Les préparatifs de cette 13e édition du GP historique vont bon train. Les infrastructures sont déjà opérationnelles depuis plusieurs semaines avec le passage des Formule électrique. Un choc générationnel va s’opérer dès demain avec le premier passage des anciennes gloires de la catégorie reine du sport automobile.

Avant cela, reste à accueillir les équipes qui vont concourir tout au long du week-end. Ce mercredi, les premiers bolides commençaient à pointer le bout de leur aileron avant.

Dans le sillage d’une équipe

En préambule, les 200 monoplaces attendues sur les 3 jours de compétition doivent passer par les vérifications administratives. Un point de passage obligatoire où tout est organisé par les équipes de l’ACM pour ne pas perdre de temps. Car l’ensemble des équipages doit être validé dans les 48 heures.

Parmi les premiers arrivés, William Nuthall, un pilote britannique habitué des épreuves historiques, engage deux voitures cette année. Une Maserati 250F de 1957 en série A2 Juan Manuel Fangio et une Jaguar type C de 1953 en série C. Dans l’équipe, il n’y a pas de personnel pour s’occuper des démarches. Et c’est le pilote en personne qui se déplace pour valider sa participation.

Première étape, faire vérifier sa licence pilote. "Pour participer ils doivent avoir un grade C minimum qui correspond à un niveau d’expérience acquis dans le pilotage. Ensuite on regarde les papiers qui permettent aux concurrents de faire des épreuves de rapidité", confie l’une des personnes en charge de cette vérification.

 

Mais attention aux erreurs car dans la famille Nuthall c’est bien William qui va prendre le volant et non son frère jumeau Oliver, qui a déjà couru à Monaco par le passé. Une situation qui amuse le jumeau: "On nous confond souvent car mon frère court également. Donc il faut être vigilant pour éviter les erreurs."

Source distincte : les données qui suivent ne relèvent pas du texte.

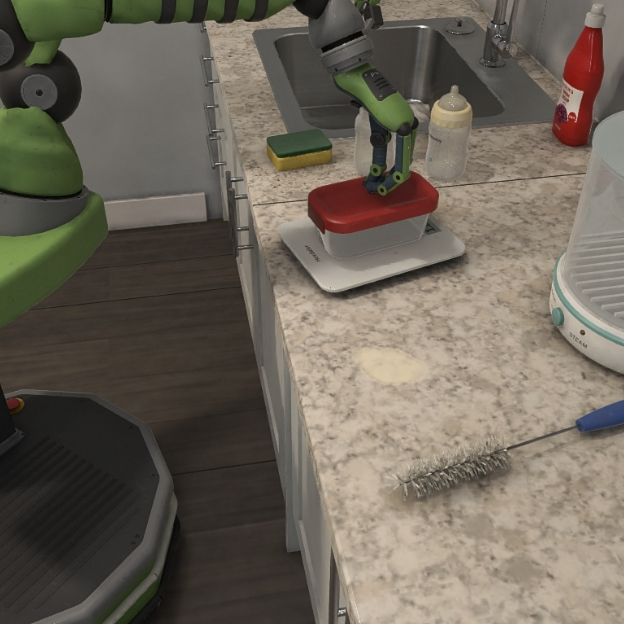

S’en suit une vérification plus portée sur la fin du week-end, l’inscription à la soirée du gala. Elle se déroulera au sortir des différentes courses le dimanche soir. Ici on fait en sorte de savoir combien de personnes participeront au dîner.

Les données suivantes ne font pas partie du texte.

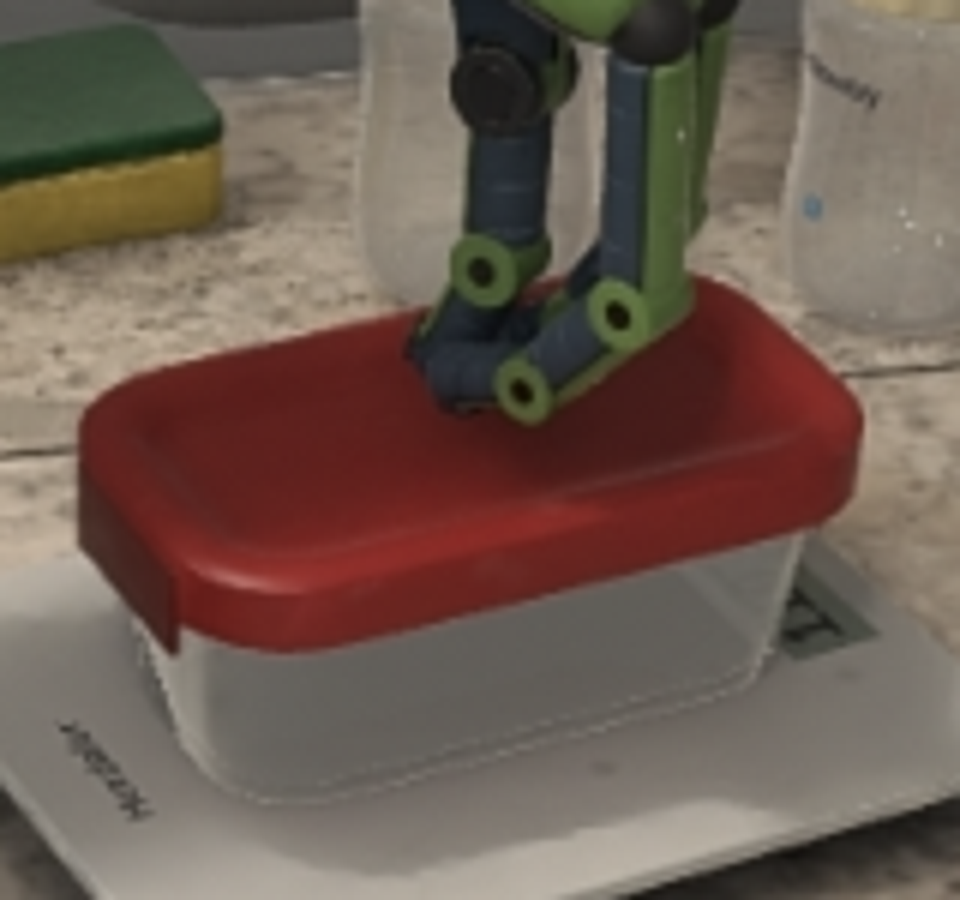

"On a des personnes avec qui ont s’entend mieux et donc j’ai demandé s’il était possible d’être avec eux pour le gala. Ce sera la surprise", plaisante William. "On essaye de rendre ce moment convivial pour les concurrents en les plaçant de manière à ce qu’ils soient entre amis ou dans un groupe de même nationalité", confie le responsable de l’ACM.

"Je n’étais pas vraiment dans l’ambiance course"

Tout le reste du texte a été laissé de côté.